Fig. 1 zeigt die Dosis/Wirkungskurve des synthetischen Peptides Gln-Tyr-Asn- Ala-Asp (SEQ ID No: 1 ) auf die "steady-state"-lnaktivierungskurven. Die Figur zeigt die durchschnittliche Links-Verschiebung der h oo-Kurve, die gegen die Peptid-Konzentration aufgetragen ist.

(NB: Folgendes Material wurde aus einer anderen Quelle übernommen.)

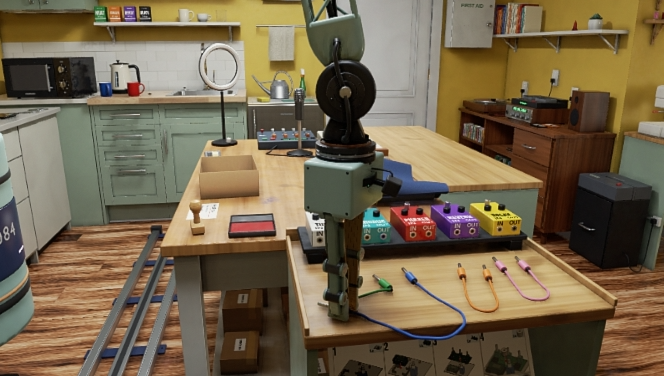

Fig. 2 zeigt einen Western Blot. In den mit (GBS) markierten Spuren wurden Liquor-Proben von 3 GBS-Patienten, in der mit (MS) markierten Spur wurde die Liquor-Probe eines MS-Patienten aufgetragen. In die mit (contr.) gekennzeichnete Spur wurde eine Probe eines gesunden Individuums aufgetragen. In der rechten Spur wurde ein Molekulargewichtsstandard aufgetragen (14, 22, 31 , 45, 66, 97 bzw. 200 kDa).
Beispiele:
Beispiel 1 : Anwendung von Nachweisverfahren des Peptides und dessen Modifikationen zur Diagnostik
Das Peptid sowie Modifikationen oder Derivate davon werden erfindungsgemäß als Marker zur medizinischen Diagnostik von Erkrankungen, vorzugsweise von Erkrankungen des Nervensystems, wie beispielsweise GBS oder MS beim Menschen angewendet. Es kann in dieser Funktion auch zur Therapiekontrolle eingesetzt werden. Veterinärmedizinische Anwendungen sind ebenfalls möglich.

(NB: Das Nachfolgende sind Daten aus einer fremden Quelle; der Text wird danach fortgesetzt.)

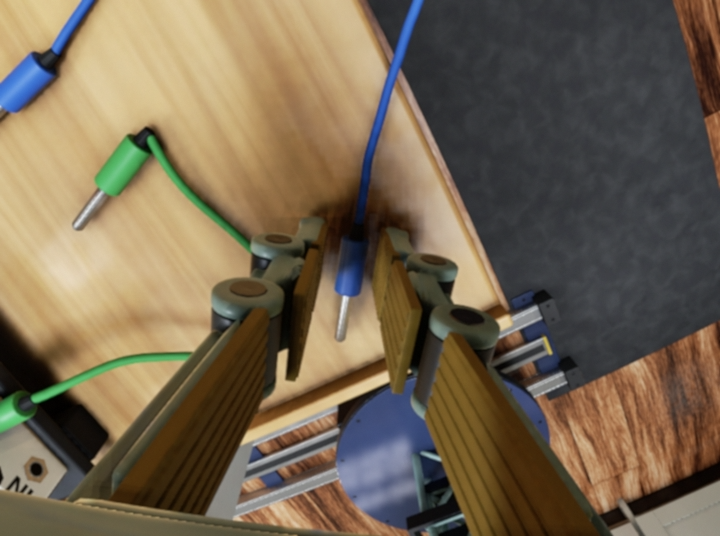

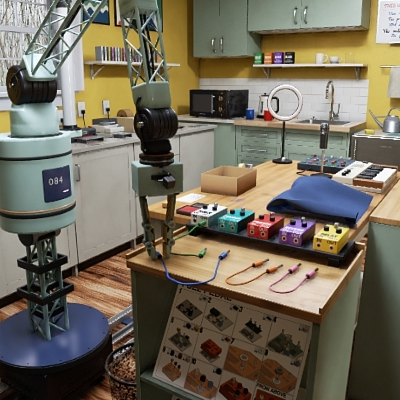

Der Einsatz des Peptides als Marker erfolgt vorzugsweise in üblichen diagnostischen Verfahren, wie Blotting-Verfahren, Immunoassays, biosensorischen Verfahren oder vergleichbaren Verfahren. Dabei wird das Peptid oder dessen Modifikationen und Derivate in entsprechenden Bindungstests, beispielsweise
in Immunoassays, eingesetzt. Hierbei kann das Peptid auch, vorzugsweise über seinen C-Terminus, seinen N-Terminus oder andere geeignete funktioneile Einheiten an Träger- oder Markerproteine, insbesondere auch Enzyme, oder auch Kolloide mit Hilfe bekannter Verfahren, vorzugsweise kovalent oder adsorptiv, gekoppelt bzw. gebunden werden. Diese Konjugate können in den diagnostischen Verfahren ebenfalls verwendet werden und stellen einen Bestandteil der Erfindung dar.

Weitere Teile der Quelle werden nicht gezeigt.